University of Illinois at Urbana-Champaign
Amanda Bienz is a postdoctoral researcher in the computer science department at the University of Illinois at Urbana-Champaign. Her research is focused on analyzing and reducing communication costs on emerging parallel architectures. Current research topics include analyzing communication on heterogeneous architectures, reducing communication in graph algorithms, and applying node-awareness to MPI communication routines. She received her PhD in Computer Science from the University of Illinois in August 2018, with research focused on reducing communication costs in sparse matrix operations and linear solvers. She was a recipient of the NSF graduate research fellowship from 2012-2017, and was an NSF GROW awardee in 2015.

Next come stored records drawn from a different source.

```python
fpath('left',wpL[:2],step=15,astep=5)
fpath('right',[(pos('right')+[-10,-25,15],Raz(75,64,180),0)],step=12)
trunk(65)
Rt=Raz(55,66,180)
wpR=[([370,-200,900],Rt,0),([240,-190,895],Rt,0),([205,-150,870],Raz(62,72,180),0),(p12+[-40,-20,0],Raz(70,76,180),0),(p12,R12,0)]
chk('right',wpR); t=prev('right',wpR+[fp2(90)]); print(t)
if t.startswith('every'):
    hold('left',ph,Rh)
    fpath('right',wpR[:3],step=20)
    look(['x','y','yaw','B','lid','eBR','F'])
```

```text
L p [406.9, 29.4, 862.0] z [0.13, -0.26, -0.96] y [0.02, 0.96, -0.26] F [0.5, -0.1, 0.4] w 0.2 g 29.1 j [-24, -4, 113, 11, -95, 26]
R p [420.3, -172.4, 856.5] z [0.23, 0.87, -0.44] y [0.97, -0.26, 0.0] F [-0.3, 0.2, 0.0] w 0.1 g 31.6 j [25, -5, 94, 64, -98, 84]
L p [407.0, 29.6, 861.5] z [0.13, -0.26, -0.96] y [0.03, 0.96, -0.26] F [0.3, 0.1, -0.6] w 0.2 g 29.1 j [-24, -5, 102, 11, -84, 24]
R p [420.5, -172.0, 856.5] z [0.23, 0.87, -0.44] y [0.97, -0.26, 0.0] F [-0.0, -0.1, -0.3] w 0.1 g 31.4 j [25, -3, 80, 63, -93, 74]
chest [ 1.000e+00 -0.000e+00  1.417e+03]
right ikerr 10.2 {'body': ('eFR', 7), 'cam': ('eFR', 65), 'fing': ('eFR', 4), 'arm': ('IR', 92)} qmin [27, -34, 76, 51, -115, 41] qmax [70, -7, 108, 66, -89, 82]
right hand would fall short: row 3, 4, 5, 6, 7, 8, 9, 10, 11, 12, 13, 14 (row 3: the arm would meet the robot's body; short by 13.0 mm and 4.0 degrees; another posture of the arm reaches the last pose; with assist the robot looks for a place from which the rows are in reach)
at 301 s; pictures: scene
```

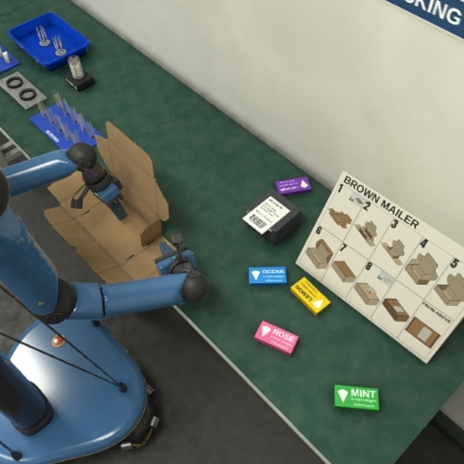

Advances in parallel architectures yield the potential to solve increasing large and difficult problems efficiently. However, applications relying on linear solvers, graph algorithms, and neural networks contain performance bottlenecks associated with inter-process communication. My research is focused on reducing communication costs and improving performance of parallel applications on emerging architectures. Throughout my dissertation, my research focused on analyzing parallel communication through improved performance models as well as reducing communication costs through both algorithmic and implementation changes. These methods for reducing communication include using node-awareness to reroute MPI messages in an effort to reduce the amount of costly inter-node data. Current research topics include improving performance models to analyze communication costs on heterogeneous architectures, improving the cost functions in graph partitioning, and extending node-awareness in MPI collective algorithms.